Aside from the script, performers and digital effects, movies are an amalgam of stuff we find lying around. The alien from John Carpenter and Dan O’Bannon’s Dark Star was just a painted beach ball with rubber feet attached. The crew of James Cameron’s Aliens double-dipped into their gear and used Steadicam arms to create the Colonial Marines’ M56 Smartguns. And the walls of the Nostromo from Ridley Scott’s original Alien featured a coffee grinder. (Granted, the space truckers probably just need a decent cup of joe every few million miles.)

Props — regardless of what they’re made of — give movies life. Tulsa banker Tom Biolchini, the subject of Juan Pablo Reinoso’s documentary Mad Props, seeks to preserve that life and celebrate props for what they ultimately are: art.
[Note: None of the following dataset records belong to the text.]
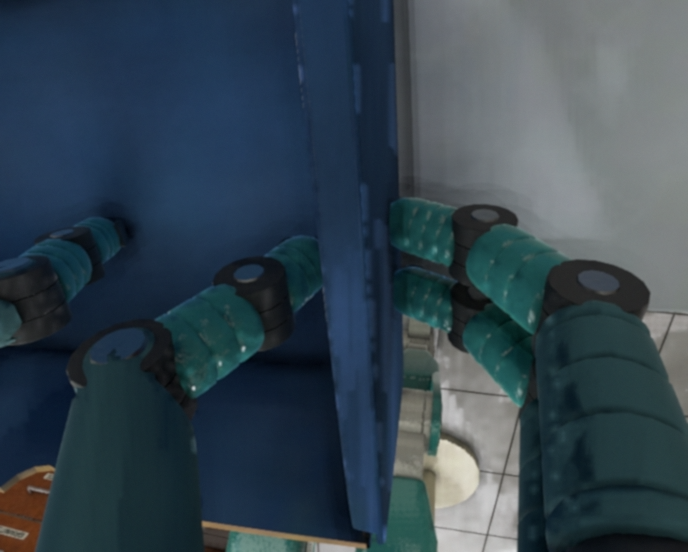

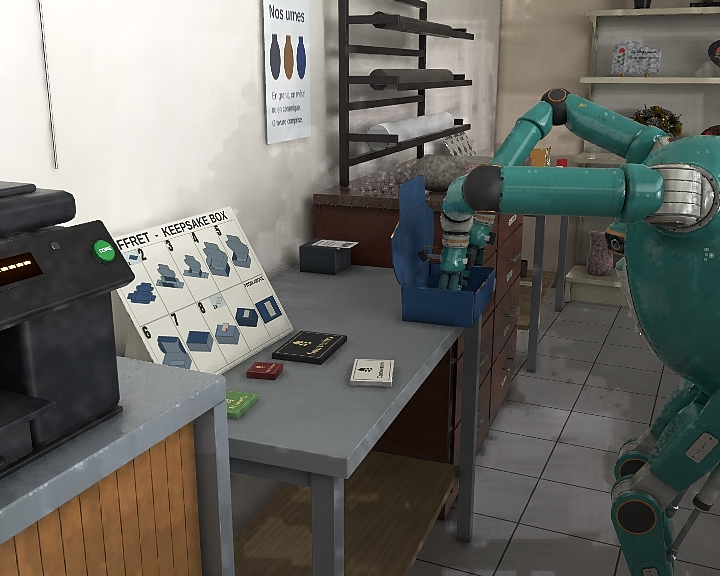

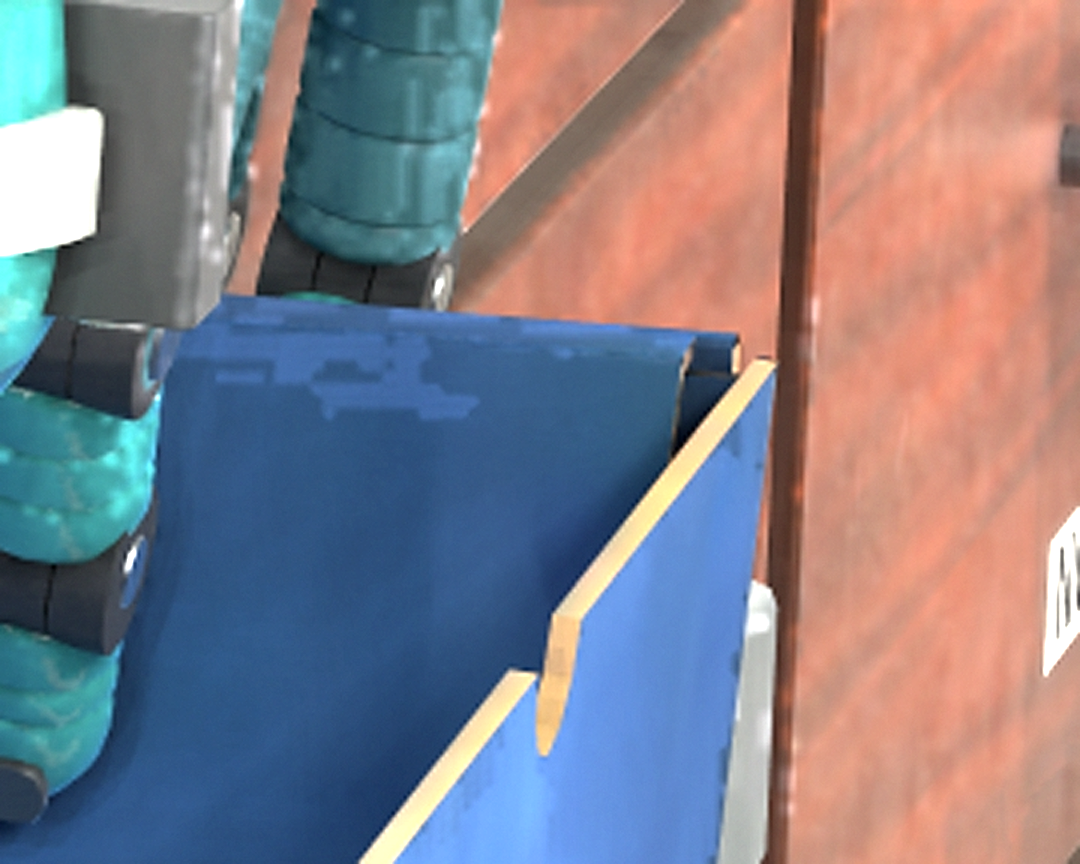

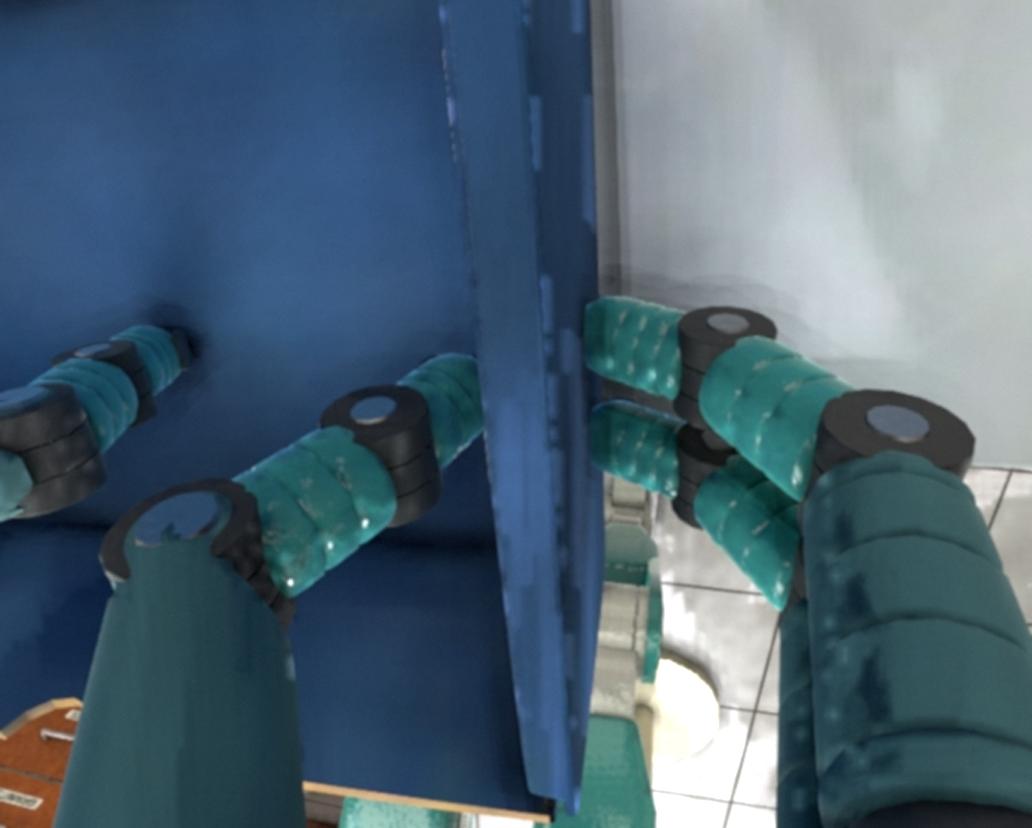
Though it doesn’t seem like this were ever in question, you probably don’t hear much appreciation for visual and technical designers not named Tom Savini, Phil Tippett or Ray Harryhausen. We love their work, true, but maybe we tend to give directors like Guillermo del Toro and Peter Jackson credit that’s at least partially due to their prop artists.

That compulsion to find and recognize those masters makes Mad Props more endearing than it otherwise could be. Because let’s be real: Watching a hugely successful banker drop hundreds of thousands of dollars on the Holy Grail from Indiana Jones and the Last Crusade isn’t exactly relatable. (Especially when you consider the didactic of that flick was how you shouldn’t obsess over one-of-a-kind treasures — Indy’s dad even shed a tear over it!)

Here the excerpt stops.